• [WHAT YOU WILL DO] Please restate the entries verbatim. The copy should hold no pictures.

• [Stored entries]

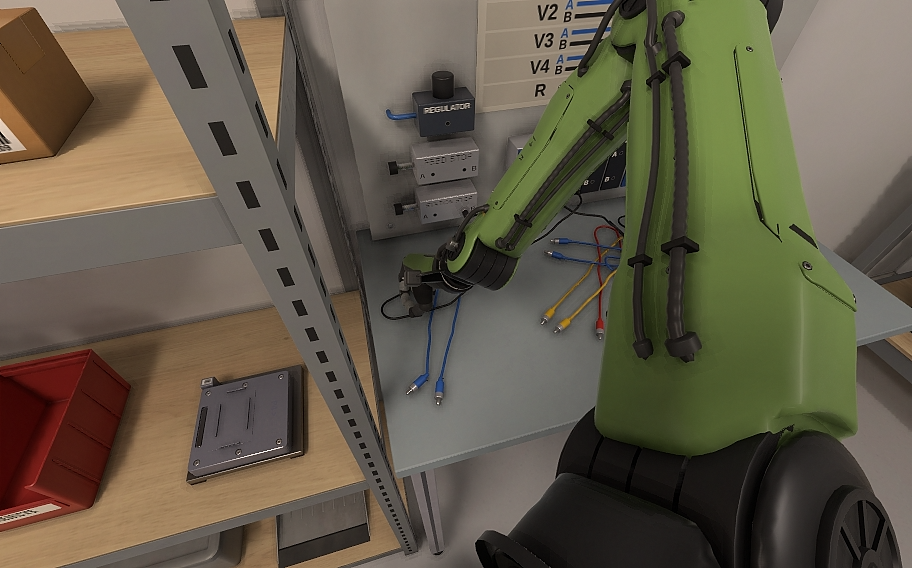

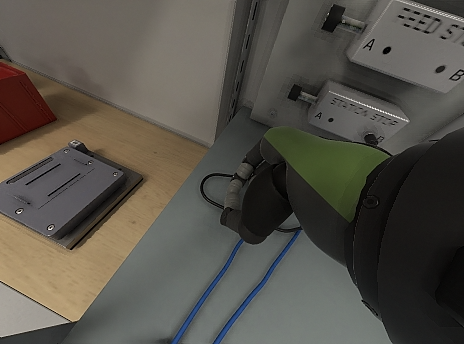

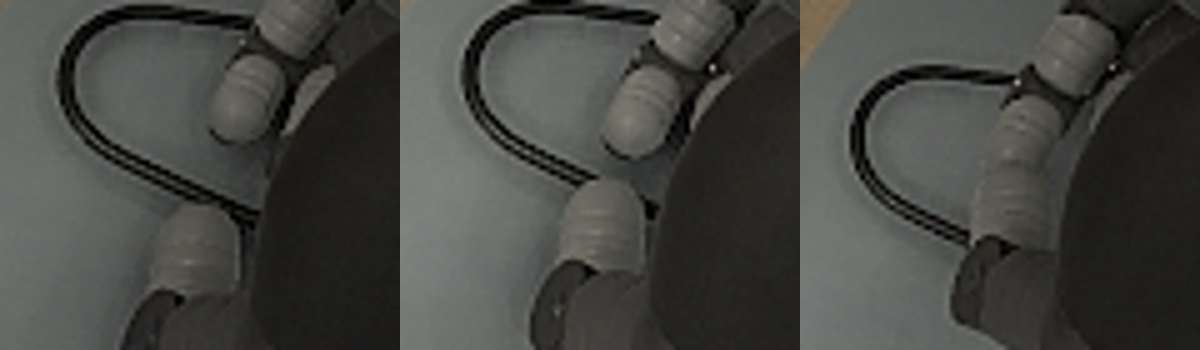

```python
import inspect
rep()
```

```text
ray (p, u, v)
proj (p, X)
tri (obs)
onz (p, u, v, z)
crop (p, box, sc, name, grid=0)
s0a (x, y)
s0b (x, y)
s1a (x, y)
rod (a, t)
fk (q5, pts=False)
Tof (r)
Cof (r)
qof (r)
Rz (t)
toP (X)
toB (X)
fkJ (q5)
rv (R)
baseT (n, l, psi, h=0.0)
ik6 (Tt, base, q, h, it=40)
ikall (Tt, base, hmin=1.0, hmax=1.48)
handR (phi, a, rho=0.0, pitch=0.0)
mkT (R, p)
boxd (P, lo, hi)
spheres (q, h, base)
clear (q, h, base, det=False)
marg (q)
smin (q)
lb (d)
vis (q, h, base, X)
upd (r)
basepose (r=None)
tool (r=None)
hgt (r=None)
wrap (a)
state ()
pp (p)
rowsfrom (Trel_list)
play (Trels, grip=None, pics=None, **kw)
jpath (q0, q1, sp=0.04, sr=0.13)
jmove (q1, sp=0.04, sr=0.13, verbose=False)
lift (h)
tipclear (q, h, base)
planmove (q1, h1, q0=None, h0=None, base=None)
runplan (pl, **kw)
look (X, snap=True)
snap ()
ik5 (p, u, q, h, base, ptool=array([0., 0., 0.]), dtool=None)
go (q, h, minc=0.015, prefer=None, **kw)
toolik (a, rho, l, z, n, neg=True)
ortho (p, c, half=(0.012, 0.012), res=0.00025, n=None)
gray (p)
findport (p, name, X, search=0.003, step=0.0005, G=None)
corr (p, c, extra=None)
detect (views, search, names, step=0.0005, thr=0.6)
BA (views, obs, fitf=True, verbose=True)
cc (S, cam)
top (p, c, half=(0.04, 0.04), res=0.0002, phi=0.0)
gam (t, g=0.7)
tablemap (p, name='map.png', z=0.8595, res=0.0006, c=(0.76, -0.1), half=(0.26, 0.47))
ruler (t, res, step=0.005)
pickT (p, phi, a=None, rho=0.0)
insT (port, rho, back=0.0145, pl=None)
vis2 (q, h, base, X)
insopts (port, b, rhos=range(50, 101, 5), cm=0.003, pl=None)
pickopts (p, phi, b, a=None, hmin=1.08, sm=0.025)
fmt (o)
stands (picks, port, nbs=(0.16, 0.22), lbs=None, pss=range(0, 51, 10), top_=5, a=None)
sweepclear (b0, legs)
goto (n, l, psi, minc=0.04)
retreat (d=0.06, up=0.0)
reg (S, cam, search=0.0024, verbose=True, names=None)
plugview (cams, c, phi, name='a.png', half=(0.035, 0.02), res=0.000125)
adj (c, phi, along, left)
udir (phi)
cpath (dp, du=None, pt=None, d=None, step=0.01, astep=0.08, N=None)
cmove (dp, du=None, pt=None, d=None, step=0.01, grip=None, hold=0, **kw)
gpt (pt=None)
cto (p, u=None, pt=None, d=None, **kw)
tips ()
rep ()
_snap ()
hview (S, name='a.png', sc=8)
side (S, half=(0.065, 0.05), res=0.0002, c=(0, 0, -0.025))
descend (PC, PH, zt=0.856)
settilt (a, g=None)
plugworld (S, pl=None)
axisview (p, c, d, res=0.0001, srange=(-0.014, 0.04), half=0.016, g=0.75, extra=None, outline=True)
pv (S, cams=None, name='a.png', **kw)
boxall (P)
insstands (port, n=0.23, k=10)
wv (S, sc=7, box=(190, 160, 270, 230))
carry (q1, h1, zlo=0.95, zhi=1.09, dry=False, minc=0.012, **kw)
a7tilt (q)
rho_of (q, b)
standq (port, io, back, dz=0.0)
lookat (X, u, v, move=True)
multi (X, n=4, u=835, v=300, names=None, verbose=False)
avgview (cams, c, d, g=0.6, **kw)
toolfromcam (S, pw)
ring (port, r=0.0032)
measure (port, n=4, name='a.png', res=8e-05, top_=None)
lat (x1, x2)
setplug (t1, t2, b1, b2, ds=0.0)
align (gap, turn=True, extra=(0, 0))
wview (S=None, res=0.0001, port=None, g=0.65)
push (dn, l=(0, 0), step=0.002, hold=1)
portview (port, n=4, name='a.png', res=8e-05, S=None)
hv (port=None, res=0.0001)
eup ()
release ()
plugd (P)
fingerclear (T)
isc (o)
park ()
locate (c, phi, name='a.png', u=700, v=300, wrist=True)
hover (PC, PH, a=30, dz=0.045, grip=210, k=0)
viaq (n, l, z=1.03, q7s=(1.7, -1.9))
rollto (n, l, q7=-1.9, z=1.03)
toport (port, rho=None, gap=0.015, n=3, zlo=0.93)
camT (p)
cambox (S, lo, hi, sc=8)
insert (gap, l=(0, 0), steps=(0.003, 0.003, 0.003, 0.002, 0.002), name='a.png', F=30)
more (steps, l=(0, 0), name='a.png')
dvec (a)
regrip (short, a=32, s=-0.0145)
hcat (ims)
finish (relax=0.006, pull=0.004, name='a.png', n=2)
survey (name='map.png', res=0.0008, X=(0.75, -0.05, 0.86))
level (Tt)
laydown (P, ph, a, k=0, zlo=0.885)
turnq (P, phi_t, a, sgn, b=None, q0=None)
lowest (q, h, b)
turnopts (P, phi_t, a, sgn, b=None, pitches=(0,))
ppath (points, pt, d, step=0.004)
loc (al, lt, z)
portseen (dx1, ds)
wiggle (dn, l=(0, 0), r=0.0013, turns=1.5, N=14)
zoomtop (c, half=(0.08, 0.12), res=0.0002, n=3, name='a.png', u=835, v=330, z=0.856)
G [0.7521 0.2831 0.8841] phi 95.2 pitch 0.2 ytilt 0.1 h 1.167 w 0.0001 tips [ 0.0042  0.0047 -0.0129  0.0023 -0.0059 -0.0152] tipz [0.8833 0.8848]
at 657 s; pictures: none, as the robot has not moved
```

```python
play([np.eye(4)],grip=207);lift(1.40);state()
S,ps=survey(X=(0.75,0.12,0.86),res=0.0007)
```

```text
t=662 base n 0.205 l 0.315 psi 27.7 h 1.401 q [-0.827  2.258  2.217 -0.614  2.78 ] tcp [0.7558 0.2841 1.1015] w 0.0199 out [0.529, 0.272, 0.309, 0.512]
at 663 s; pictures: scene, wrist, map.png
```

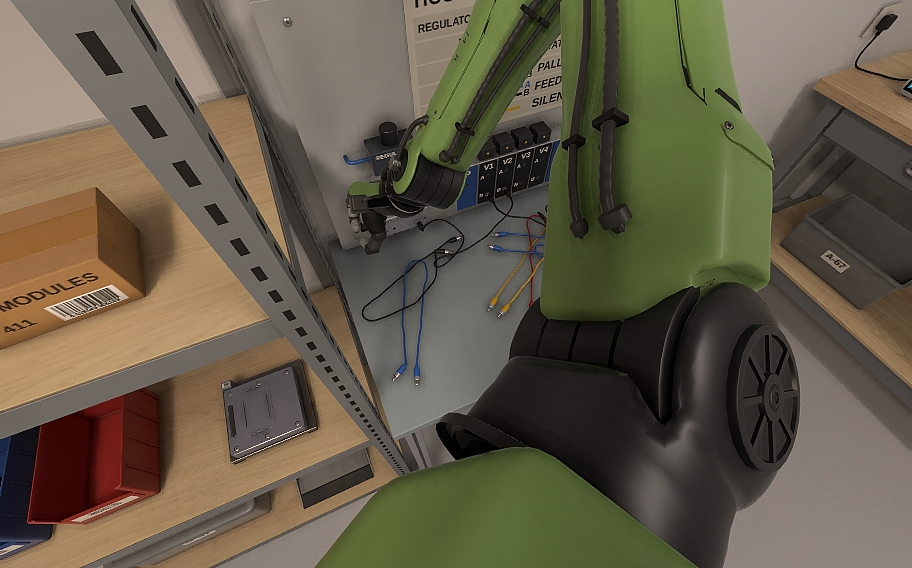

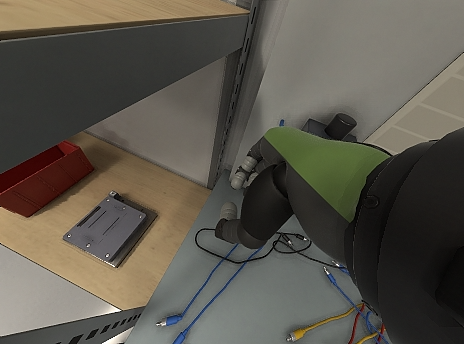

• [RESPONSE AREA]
```python
import inspect
rep()
```

```text
ray (p, u, v)
proj (p, X)
tri (obs)
onz (p, u, v, z)
crop (p, box, sc, name, grid=0)
s0a (x, y)
s0b (x, y)
s1a (x, y)
rod (a, t)
fk (q5, pts=False)
Tof (r)
Cof (r)
qof (r)
Rz (t)
toP (X)
toB (X)
fkJ (q5)
rv (R)
baseT (n, l, psi, h=0.0)
ik6 (Tt, base, q, h, it=40)
ikall (Tt, base, hmin=1.0, hmax=1.48)
handR (phi, a, rho=0.0, pitch=0.0)
mkT (R, p)
boxd (P, lo, hi)
spheres (q, h, base)
clear (q, h, base, det=False)
marg (q)
smin (q)
lb (d)
vis (q, h, base, X)
upd (r)
basepose (r=None)
tool (r=None)
hgt (r=None)
wrap (a)
state ()
pp (p)
rowsfrom (Trel_list)
play (Trels, grip=None, pics=None, **kw)
jpath (q0, q1, sp=0.04, sr=0.13)
jmove (q1, sp=0.04, sr=0.13, verbose=False)
lift (h)
tipclear (q, h, base)
planmove (q1, h1, q0=None, h0=None, base=None)
runplan (pl, **kw)
look (X, snap=True)
snap ()
ik5 (p, u, q, h, base, ptool=array([0., 0., 0.]), dtool=None)
go (q, h, minc=0.015, prefer=None, **kw)
toolik (a, rho, l, z, n, neg=True)
ortho (p, c, half=(0.012, 0.012), res=0.00025, n=None)
gray (p)
findport (p, name, X, search=0.003, step=0.0005, G=None)
corr (p, c, extra=None)
detect (views, search, names, step=0.0005, thr=0.6)
BA (views, obs, fitf=True, verbose=True)
cc (S, cam)
top (p, c, half=(0.04, 0.04), res=0.0002, phi=0.0)
gam (t, g=0.7)
tablemap (p, name='map.png', z=0.8595, res=0.0006, c=(0.76, -0.1), half=(0.26, 0.47))
ruler (t, res, step=0.005)
pickT (p, phi, a=None, rho=0.0)
insT (port, rho, back=0.0145, pl=None)
vis2 (q, h, base, X)
insopts (port, b, rhos=range(50, 101, 5), cm=0.003, pl=None)
pickopts (p, phi, b, a=None, hmin=1.08, sm=0.025)
fmt (o)
stands (picks, port, nbs=(0.16, 0.22), lbs=None, pss=range(0, 51, 10), top_=5, a=None)
sweepclear (b0, legs)
goto (n, l, psi, minc=0.04)
retreat (d=0.06, up=0.0)
reg (S, cam, search=0.0024, verbose=True, names=None)
plugview (cams, c, phi, name='a.png', half=(0.035, 0.02), res=0.000125)
adj (c, phi, along, left)
udir (phi)
cpath (dp, du=None, pt=None, d=None, step=0.01, astep=0.08, N=None)
cmove (dp, du=None, pt=None, d=None, step=0.01, grip=None, hold=0, **kw)
gpt (pt=None)
cto (p, u=None, pt=None, d=None, **kw)
tips ()
rep ()
_snap ()
hview (S, name='a.png', sc=8)
side (S, half=(0.065, 0.05), res=0.0002, c=(0, 0, -0.025))
descend (PC, PH, zt=0.856)
settilt (a, g=None)
plugworld (S, pl=None)
axisview (p, c, d, res=0.0001, srange=(-0.014, 0.04), half=0.016, g=0.75, extra=None, outline=True)
pv (S, cams=None, name='a.png', **kw)
boxall (P)
insstands (port, n=0.23, k=10)
wv (S, sc=7, box=(190, 160, 270, 230))
carry (q1, h1, zlo=0.95, zhi=1.09, dry=False, minc=0.012, **kw)
a7tilt (q)
rho_of (q, b)
standq (port, io, back, dz=0.0)
lookat (X, u, v, move=True)
multi (X, n=4, u=835, v=300, names=None, verbose=False)
avgview (cams, c, d, g=0.6, **kw)
toolfromcam (S, pw)
ring (port, r=0.0032)
measure (port, n=4, name='a.png', res=8e-05, top_=None)
lat (x1, x2)
setplug (t1, t2, b1, b2, ds=0.0)
align (gap, turn=True, extra=(0, 0))
wview (S=None, res=0.0001, port=None, g=0.65)
push (dn, l=(0, 0), step=0.002, hold=1)
portview (port, n=4, name='a.png', res=8e-05, S=None)
hv (port=None, res=0.0001)
eup ()
release ()
plugd (P)
fingerclear (T)
isc (o)
park ()
locate (c, phi, name='a.png', u=700, v=300, wrist=True)
hover (PC, PH, a=30, dz=0.045, grip=210, k=0)
viaq (n, l, z=1.03, q7s=(1.7, -1.9))
rollto (n, l, q7=-1.9, z=1.03)
toport (port, rho=None, gap=0.015, n=3, zlo=0.93)
camT (p)
cambox (S, lo, hi, sc=8)
insert (gap, l=(0, 0), steps=(0.003, 0.003, 0.003, 0.002, 0.002), name='a.png', F=30)
more (steps, l=(0, 0), name='a.png')
dvec (a)
regrip (short, a=32, s=-0.0145)
hcat (ims)
finish (relax=0.006, pull=0.004, name='a.png', n=2)
survey (name='map.png', res=0.0008, X=(0.75, -0.05, 0.86))
level (Tt)
laydown (P, ph, a, k=0, zlo=0.885)
turnq (P, phi_t, a, sgn, b=None, q0=None)
lowest (q, h, b)
turnopts (P, phi_t, a, sgn, b=None, pitches=(0,))
ppath (points, pt, d, step=0.004)
loc (al, lt, z)
portseen (dx1, ds)
wiggle (dn, l=(0, 0), r=0.0013, turns=1.5, N=14)
zoomtop (c, half=(0.08, 0.12), res=0.0002, n=3, name='a.png', u=835, v=330, z=0.856)
G [0.7521 0.2831 0.8841] phi 95.2 pitch 0.2 ytilt 0.1 h 1.167 w 0.0001 tips [ 0.0042  0.0047 -0.0129  0.0023 -0.0059 -0.0152] tipz [0.8833 0.8848]
at 657 s; pictures: none, as the robot has not moved
```

```python
play([np.eye(4)],grip=207);lift(1.40);state()
S,ps=survey(X=(0.75,0.12,0.86),res=0.0007)
```

```text
t=662 base n 0.205 l 0.315 psi 27.7 h 1.401 q [-0.827  2.258  2.217 -0.614  2.78 ] tcp [0.7558 0.2841 1.1015] w 0.0199 out [0.529, 0.272, 0.309, 0.512]
at 663 s; pictures: scene, wrist, map.png
```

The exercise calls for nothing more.